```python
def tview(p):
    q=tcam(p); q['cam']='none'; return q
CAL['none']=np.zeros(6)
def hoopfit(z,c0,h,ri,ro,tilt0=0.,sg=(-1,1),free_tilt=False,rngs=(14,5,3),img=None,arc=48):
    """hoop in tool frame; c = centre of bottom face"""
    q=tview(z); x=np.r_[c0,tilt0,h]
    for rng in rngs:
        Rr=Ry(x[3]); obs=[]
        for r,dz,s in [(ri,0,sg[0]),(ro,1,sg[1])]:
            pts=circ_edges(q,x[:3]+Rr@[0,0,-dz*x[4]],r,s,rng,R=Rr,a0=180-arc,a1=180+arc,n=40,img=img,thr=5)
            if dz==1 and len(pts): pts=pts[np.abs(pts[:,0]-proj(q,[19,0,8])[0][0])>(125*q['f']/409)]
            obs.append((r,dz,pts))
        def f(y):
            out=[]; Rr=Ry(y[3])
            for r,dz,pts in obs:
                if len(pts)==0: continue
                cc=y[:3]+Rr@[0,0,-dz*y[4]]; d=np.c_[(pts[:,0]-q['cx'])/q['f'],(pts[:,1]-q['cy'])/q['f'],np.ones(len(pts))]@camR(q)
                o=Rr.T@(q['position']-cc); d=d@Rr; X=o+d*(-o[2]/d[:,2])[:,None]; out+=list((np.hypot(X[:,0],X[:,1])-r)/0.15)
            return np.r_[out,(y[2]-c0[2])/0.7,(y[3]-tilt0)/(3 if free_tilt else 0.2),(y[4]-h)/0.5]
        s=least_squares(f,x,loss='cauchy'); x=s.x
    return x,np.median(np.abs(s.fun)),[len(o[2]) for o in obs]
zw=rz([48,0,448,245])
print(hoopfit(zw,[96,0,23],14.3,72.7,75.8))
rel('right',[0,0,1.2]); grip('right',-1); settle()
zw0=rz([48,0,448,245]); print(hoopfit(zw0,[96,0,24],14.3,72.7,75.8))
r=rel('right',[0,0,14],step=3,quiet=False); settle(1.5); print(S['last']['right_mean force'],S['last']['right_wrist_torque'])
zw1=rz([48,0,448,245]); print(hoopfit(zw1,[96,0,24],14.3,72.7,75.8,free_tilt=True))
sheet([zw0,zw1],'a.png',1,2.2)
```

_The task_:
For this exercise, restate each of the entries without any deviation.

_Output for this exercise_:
```python
def tview(p):
    q=tcam(p); q['cam']='none'; return q
CAL['none']=np.zeros(6)
def hoopfit(z,c0,h,ri,ro,tilt0=0.,sg=(-1,1),free_tilt=False,rngs=(14,5,3),img=None,arc=48):
    """hoop in tool frame; c = centre of bottom face"""
    q=tview(z); x=np.r_[c0,tilt0,h]
    for rng in rngs:
        Rr=Ry(x[3]); obs=[]
        for r,dz,s in [(ri,0,sg[0]),(ro,1,sg[1])]:
            pts=circ_edges(q,x[:3]+Rr@[0,0,-dz*x[4]],r,s,rng,R=Rr,a0=180-arc,a1=180+arc,n=40,img=img,thr=5)
            if dz==1 and len(pts): pts=pts[np.abs(pts[:,0]-proj(q,[19,0,8])[0][0])>(125*q['f']/409)]
            obs.append((r,dz,pts))
        def f(y):
            out=[]; Rr=Ry(y[3])
            for r,dz,pts in obs:
                if len(pts)==0: continue
                cc=y[:3]+Rr@[0,0,-dz*y[4]]; d=np.c_[(pts[:,0]-q['cx'])/q['f'],(pts[:,1]-q['cy'])/q['f'],np.ones(len(pts))]@camR(q)
                o=Rr.T@(q['position']-cc); d=d@Rr; X=o+d*(-o[2]/d[:,2])[:,None]; out+=list((np.hypot(X[:,0],X[:,1])-r)/0.15)
            return np.r_[out,(y[2]-c0[2])/0.7,(y[3]-tilt0)/(3 if free_tilt else 0.2),(y[4]-h)/0.5]
        s=least_squares(f,x,loss='cauchy'); x=s.x
    return x,np.median(np.abs(s.fun)),[len(o[2]) for o in obs]
zw=rz([48,0,448,245])
print(hoopfit(zw,[96,0,23],14.3,72.7,75.8))
rel('right',[0,0,1.2]); grip('right',-1); settle()
zw0=rz([48,0,448,245]); print(hoopfit(zw0,[96,0,24],14.3,72.7,75.8))
r=rel('right',[0,0,14],step=3,quiet=False); settle(1.5); print(S['last']['right_mean force'],S['last']['right_wrist_torque'])
zw1=rz([48,0,448,245]); print(hoopfit(zw1,[96,0,24],14.3,72.7,75.8,free_tilt=True))
sheet([zw0,zw1],'a.png',1,2.2)
```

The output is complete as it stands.